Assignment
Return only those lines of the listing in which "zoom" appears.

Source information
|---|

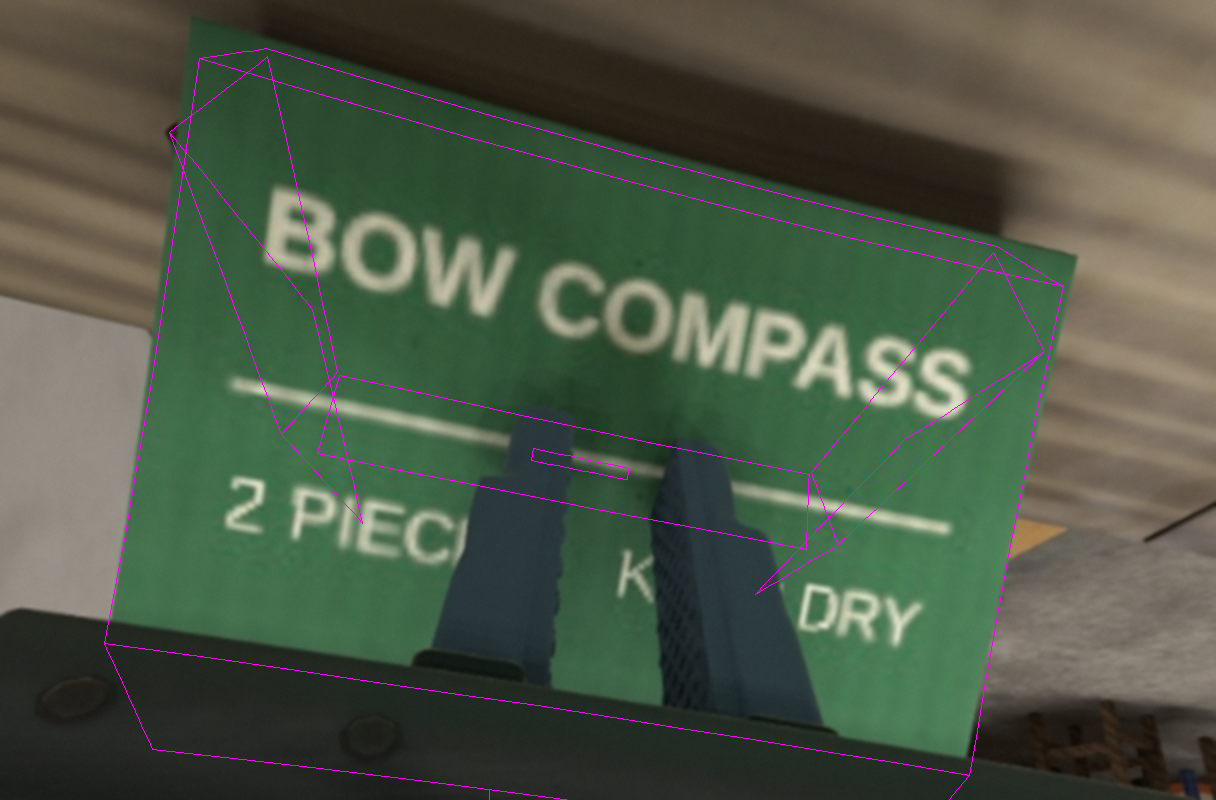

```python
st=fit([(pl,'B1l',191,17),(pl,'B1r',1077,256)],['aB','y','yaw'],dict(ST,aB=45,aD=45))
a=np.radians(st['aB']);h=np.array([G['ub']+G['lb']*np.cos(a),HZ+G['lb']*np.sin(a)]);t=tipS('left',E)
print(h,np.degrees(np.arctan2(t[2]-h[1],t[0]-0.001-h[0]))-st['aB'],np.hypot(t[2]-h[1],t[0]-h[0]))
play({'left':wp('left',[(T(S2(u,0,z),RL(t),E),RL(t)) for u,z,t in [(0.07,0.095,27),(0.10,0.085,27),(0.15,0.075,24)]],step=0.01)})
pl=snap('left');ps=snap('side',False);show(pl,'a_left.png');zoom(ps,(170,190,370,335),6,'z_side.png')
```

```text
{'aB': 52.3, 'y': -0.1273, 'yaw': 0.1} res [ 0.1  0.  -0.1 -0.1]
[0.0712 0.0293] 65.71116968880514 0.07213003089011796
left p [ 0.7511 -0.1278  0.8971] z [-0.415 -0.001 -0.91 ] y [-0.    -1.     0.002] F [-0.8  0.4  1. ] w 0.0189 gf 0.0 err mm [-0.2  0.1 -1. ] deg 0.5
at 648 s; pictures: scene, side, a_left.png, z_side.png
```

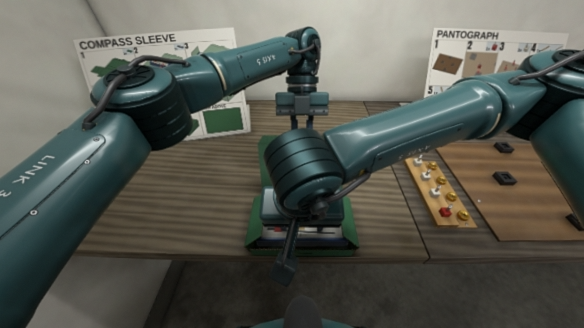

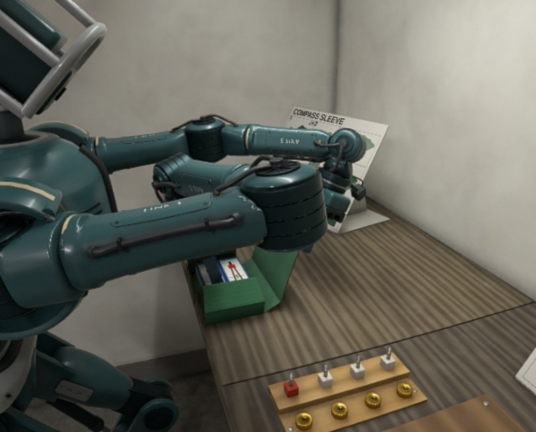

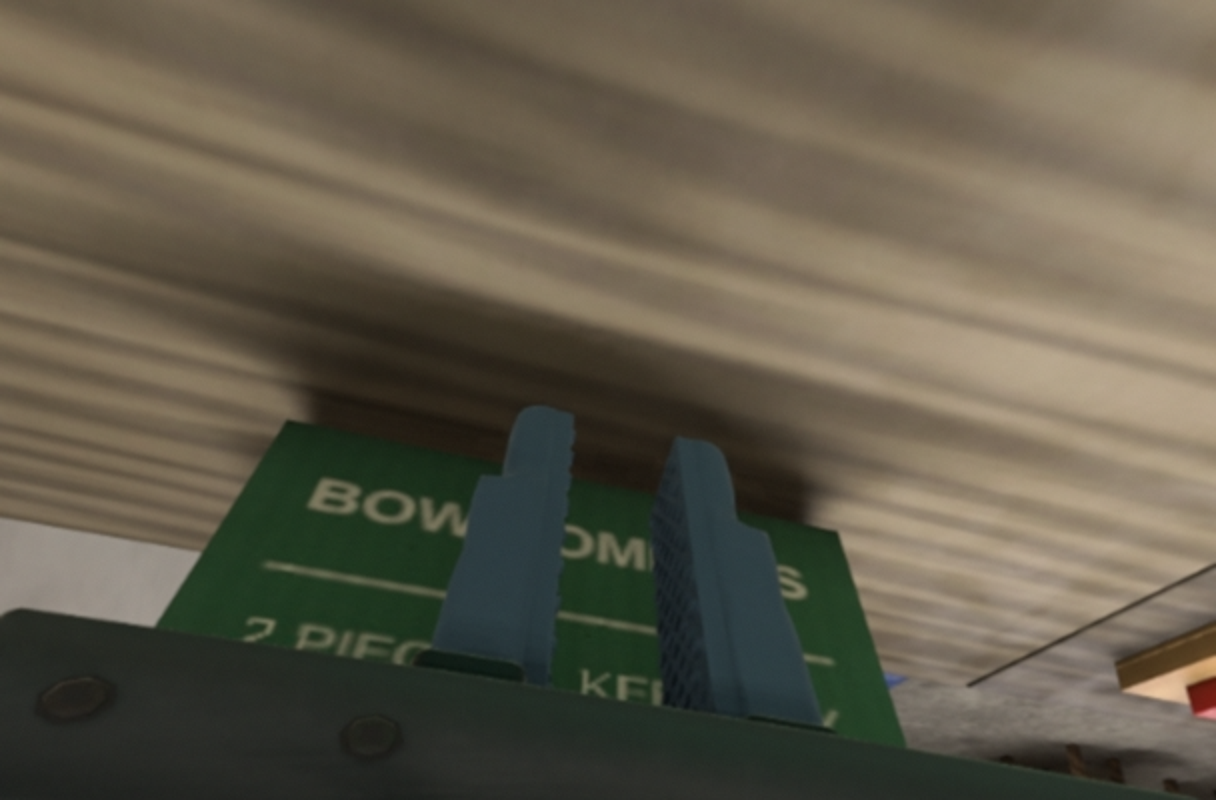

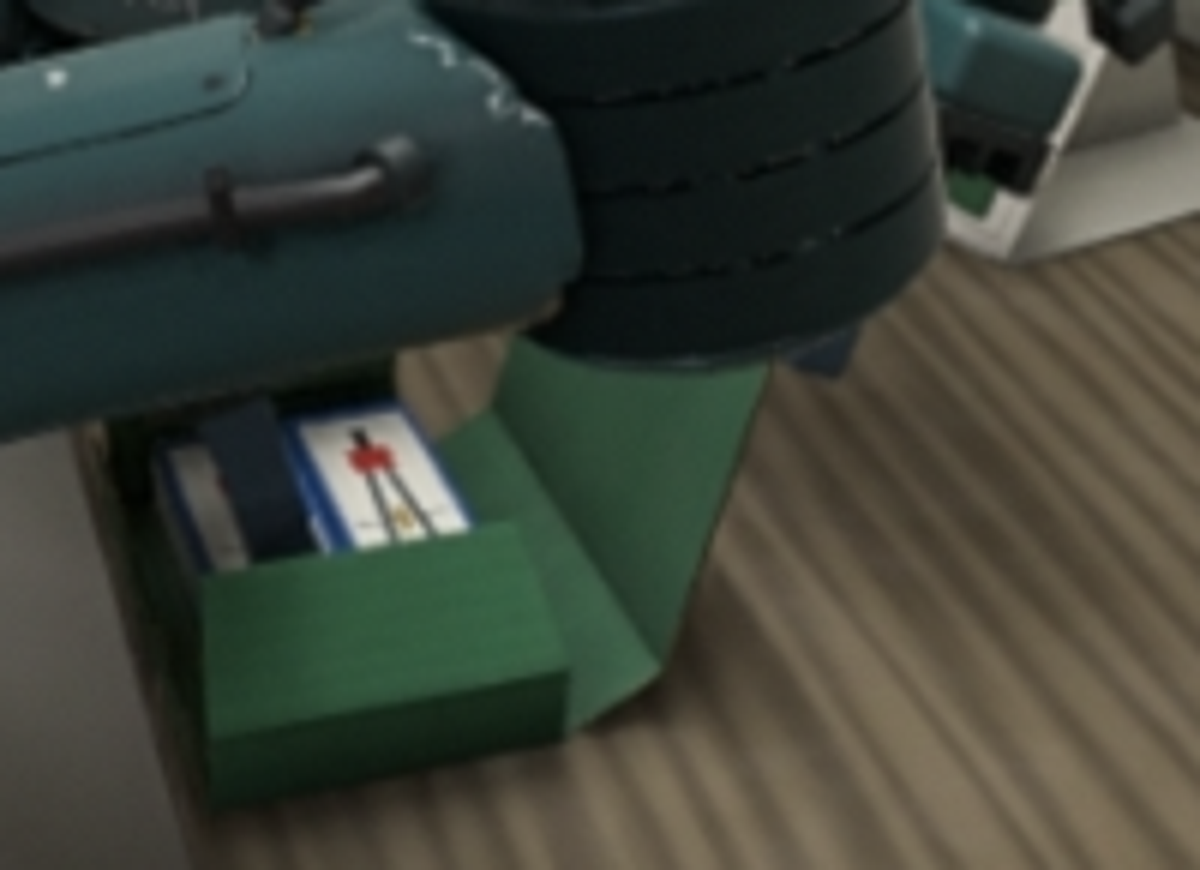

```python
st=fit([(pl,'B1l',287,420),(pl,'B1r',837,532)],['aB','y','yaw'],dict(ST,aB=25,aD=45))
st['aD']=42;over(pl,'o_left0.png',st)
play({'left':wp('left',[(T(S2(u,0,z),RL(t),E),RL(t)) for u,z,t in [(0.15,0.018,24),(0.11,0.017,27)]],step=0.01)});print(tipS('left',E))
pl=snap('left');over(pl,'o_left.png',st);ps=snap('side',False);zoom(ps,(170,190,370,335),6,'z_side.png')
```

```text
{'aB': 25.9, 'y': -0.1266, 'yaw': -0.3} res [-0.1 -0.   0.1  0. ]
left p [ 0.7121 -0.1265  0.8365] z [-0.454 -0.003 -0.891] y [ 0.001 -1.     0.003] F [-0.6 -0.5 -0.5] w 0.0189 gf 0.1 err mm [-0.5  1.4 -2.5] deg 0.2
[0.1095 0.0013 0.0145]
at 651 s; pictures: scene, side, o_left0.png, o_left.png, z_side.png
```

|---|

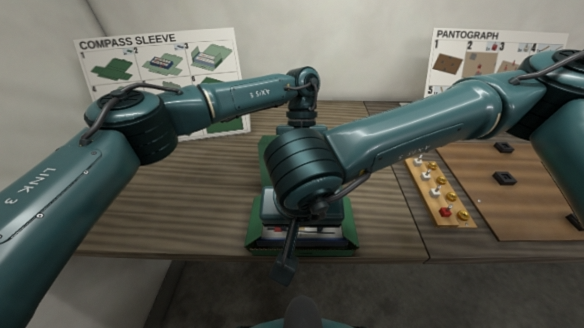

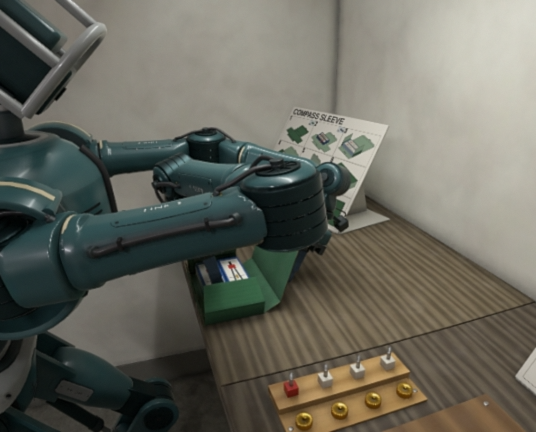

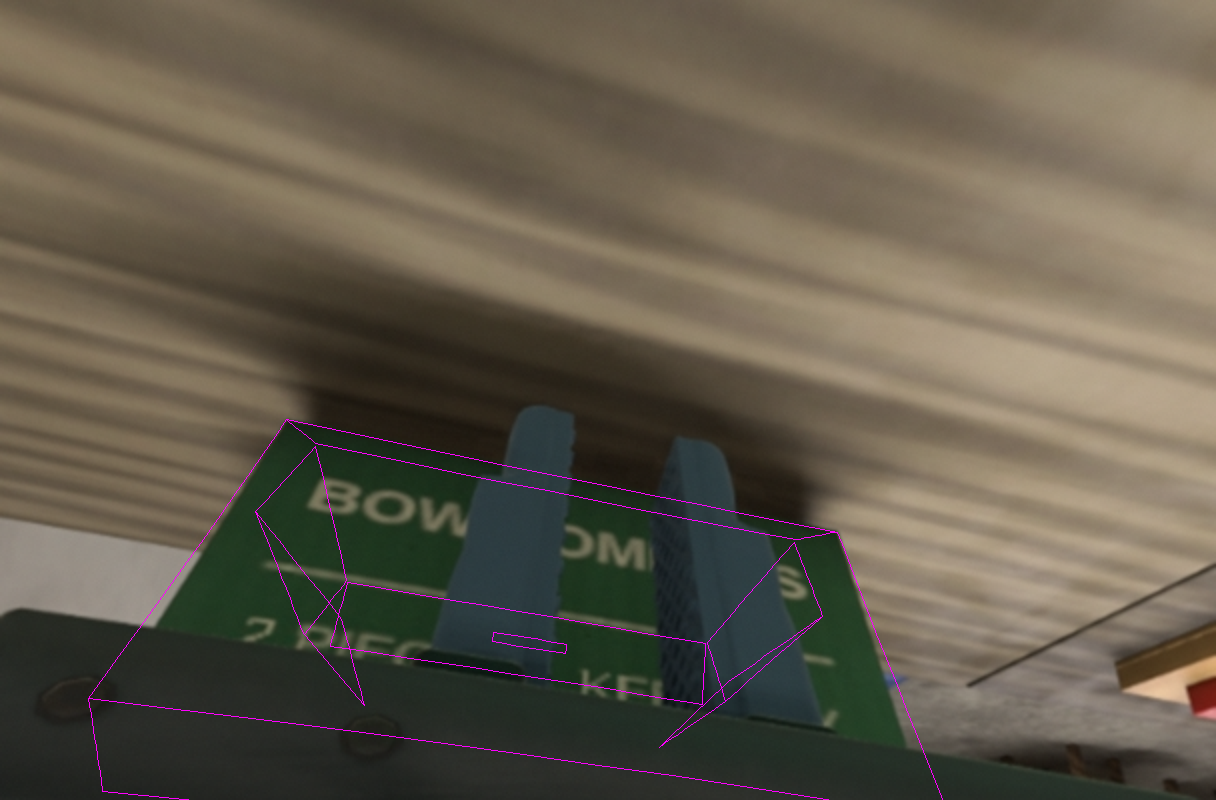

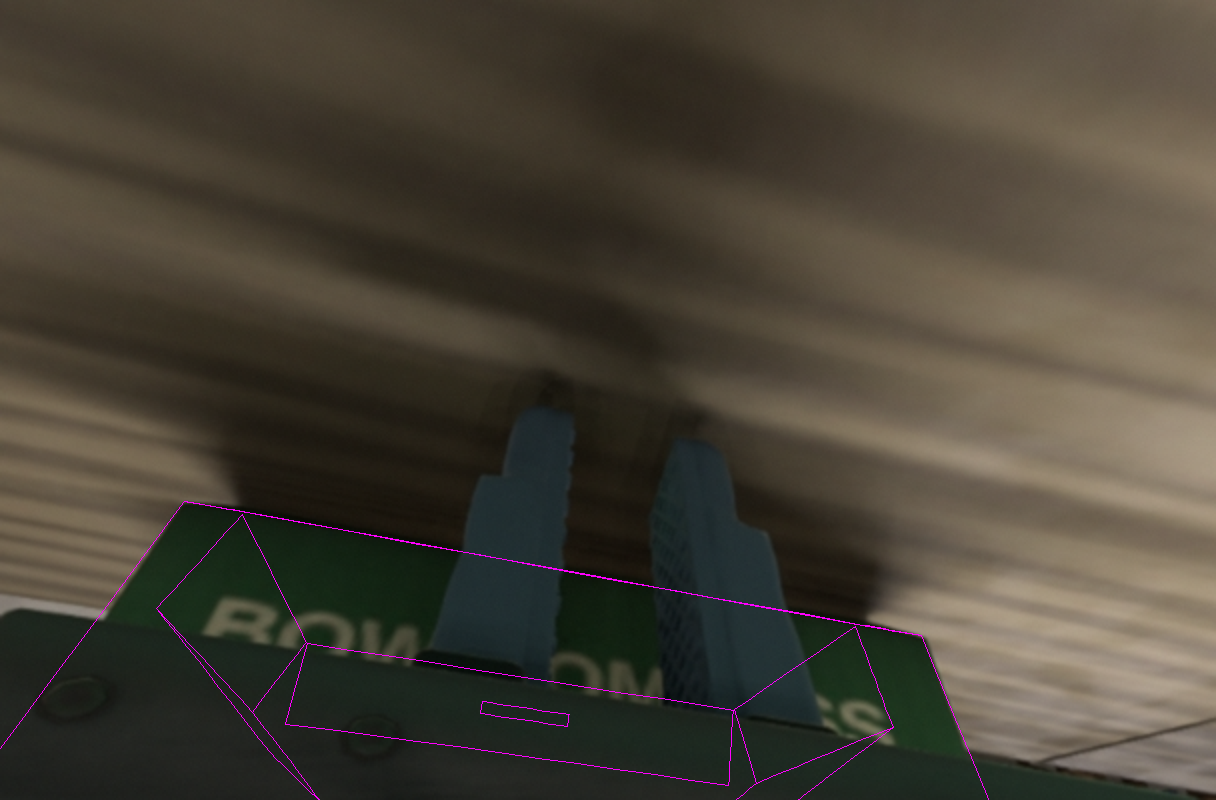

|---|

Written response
pl=snap('left');ps=snap('side',False);show(pl,'a_left.png');zoom(ps,(170,190,370,335),6,'z_side.png')
pl=snap('left');over(pl,'o_left.png',st);ps=snap('side',False);zoom(ps,(170,190,370,335),6,'z_side.png')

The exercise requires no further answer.